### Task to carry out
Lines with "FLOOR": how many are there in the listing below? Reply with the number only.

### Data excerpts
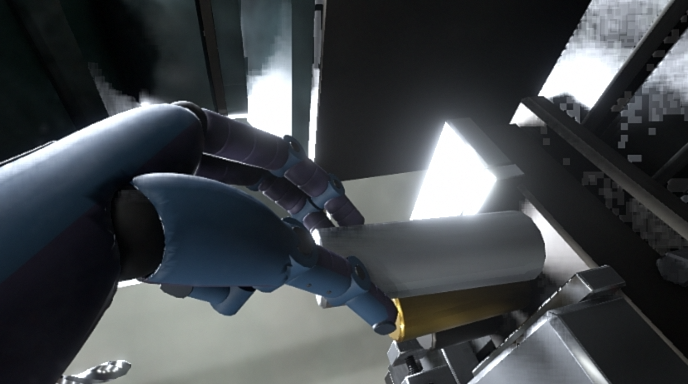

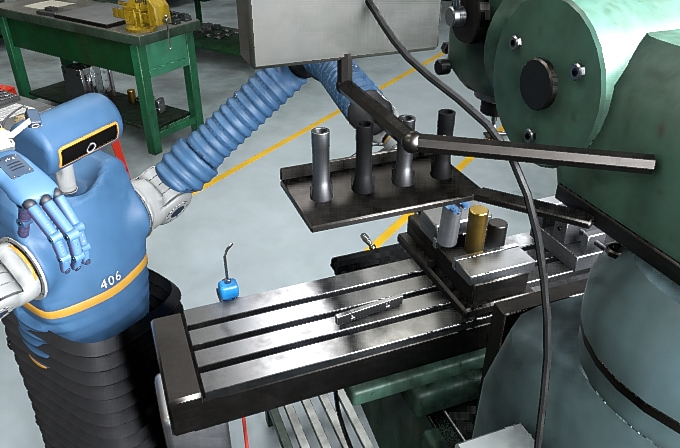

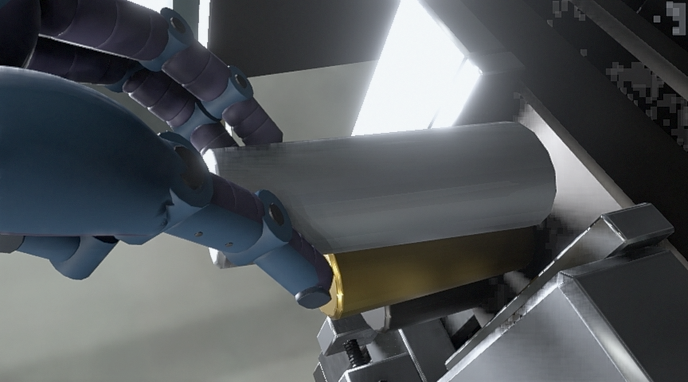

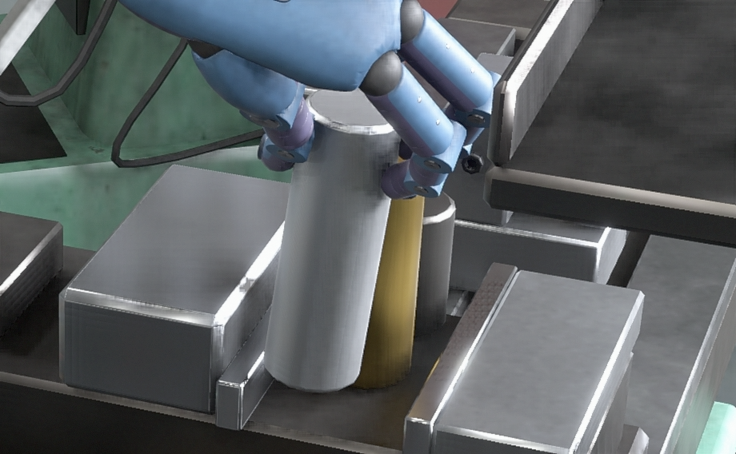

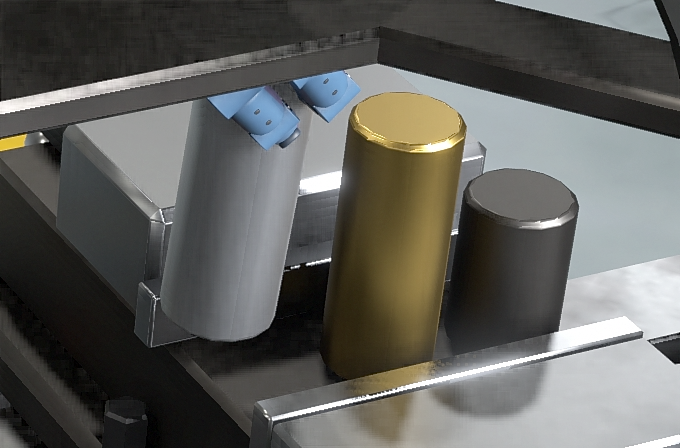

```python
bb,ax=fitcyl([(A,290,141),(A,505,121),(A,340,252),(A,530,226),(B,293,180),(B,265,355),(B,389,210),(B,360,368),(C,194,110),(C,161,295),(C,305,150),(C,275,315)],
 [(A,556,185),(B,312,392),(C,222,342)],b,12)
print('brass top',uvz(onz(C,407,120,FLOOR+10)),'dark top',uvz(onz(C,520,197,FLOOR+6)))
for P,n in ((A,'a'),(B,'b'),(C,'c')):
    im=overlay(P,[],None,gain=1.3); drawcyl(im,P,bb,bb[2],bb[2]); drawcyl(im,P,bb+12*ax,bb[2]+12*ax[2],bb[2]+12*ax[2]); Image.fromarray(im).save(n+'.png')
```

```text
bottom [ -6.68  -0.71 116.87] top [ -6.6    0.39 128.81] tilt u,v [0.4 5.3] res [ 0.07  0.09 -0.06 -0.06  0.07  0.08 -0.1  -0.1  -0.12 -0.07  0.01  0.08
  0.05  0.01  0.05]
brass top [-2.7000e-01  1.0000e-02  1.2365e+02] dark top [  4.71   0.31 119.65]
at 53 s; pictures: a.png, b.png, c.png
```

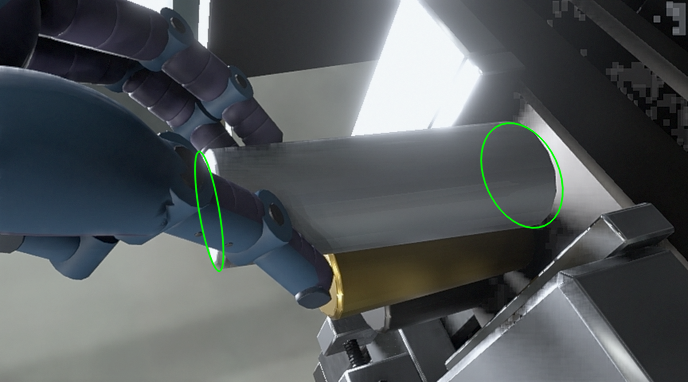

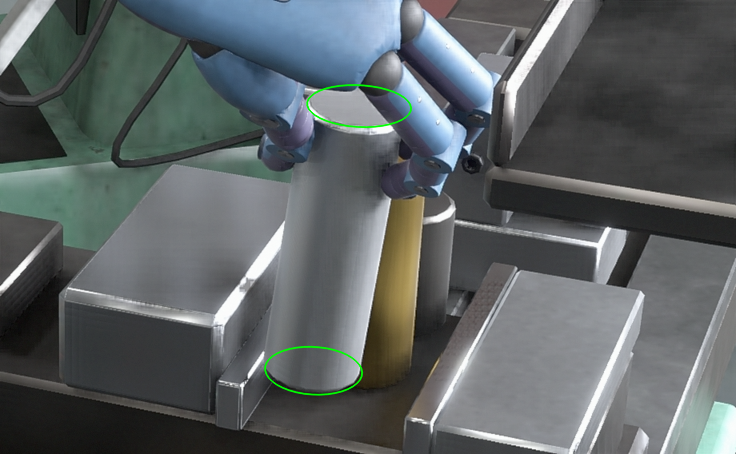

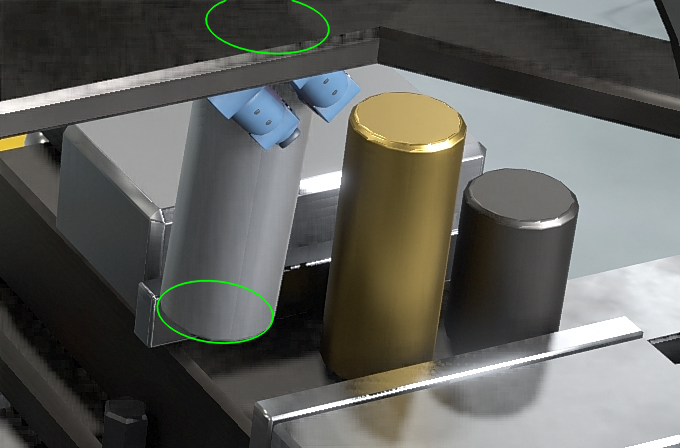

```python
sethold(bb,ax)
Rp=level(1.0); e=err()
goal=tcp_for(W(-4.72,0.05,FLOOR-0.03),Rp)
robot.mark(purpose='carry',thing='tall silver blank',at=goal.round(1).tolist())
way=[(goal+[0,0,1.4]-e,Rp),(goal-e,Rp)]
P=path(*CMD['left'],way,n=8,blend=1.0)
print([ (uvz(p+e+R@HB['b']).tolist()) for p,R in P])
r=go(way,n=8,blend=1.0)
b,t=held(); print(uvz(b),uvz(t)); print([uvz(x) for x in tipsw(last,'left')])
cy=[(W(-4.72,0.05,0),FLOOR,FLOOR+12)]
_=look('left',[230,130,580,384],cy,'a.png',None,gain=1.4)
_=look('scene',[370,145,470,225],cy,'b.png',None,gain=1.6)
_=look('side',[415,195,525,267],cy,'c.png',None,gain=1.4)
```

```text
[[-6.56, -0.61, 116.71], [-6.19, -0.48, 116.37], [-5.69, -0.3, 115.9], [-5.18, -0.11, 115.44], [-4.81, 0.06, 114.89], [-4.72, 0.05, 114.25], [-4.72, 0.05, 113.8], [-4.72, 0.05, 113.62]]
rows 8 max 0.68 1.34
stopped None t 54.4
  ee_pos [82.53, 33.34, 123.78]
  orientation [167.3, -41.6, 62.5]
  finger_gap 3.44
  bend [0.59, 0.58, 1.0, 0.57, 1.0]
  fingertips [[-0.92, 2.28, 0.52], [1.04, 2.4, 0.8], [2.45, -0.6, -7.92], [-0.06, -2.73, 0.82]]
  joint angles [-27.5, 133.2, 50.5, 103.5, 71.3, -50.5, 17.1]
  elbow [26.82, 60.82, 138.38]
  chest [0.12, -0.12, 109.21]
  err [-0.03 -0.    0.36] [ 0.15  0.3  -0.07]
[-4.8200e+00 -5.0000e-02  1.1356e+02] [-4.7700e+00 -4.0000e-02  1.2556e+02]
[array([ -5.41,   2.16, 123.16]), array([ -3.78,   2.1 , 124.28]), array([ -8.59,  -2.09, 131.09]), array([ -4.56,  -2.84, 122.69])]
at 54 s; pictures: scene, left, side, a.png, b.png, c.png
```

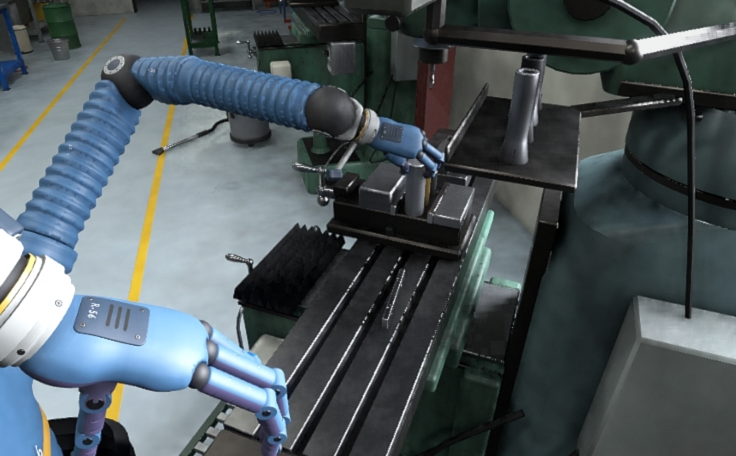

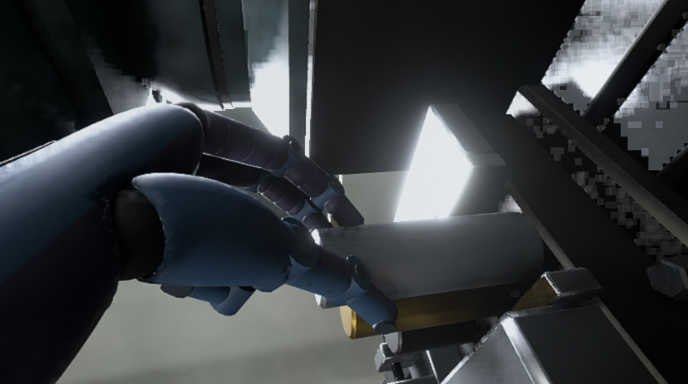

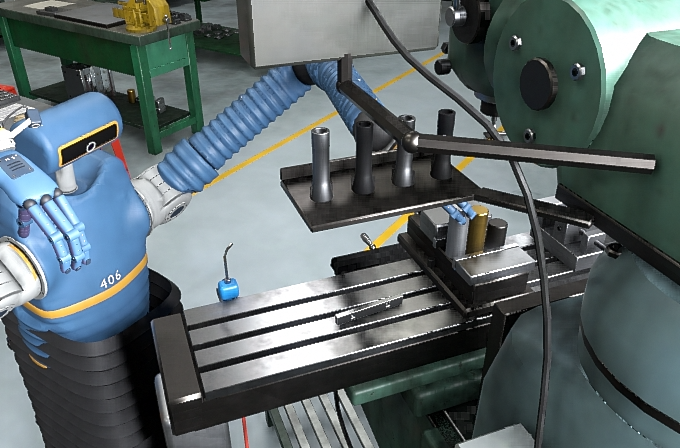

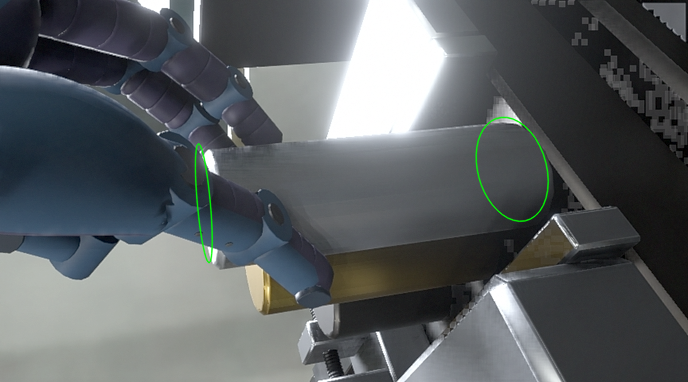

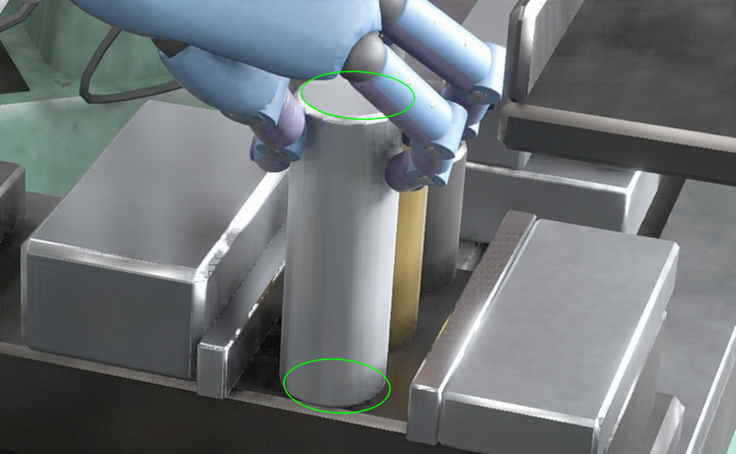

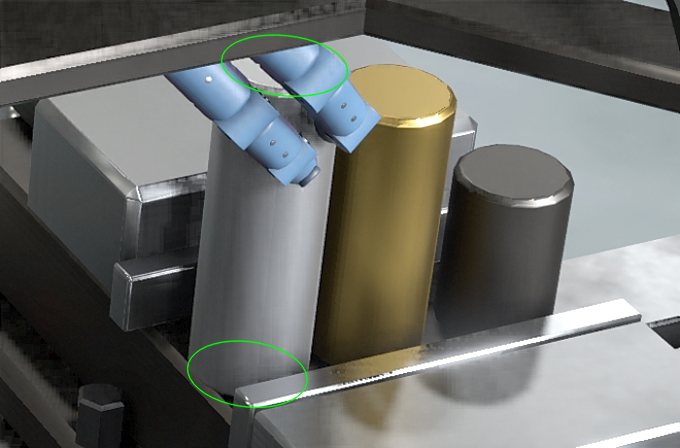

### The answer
3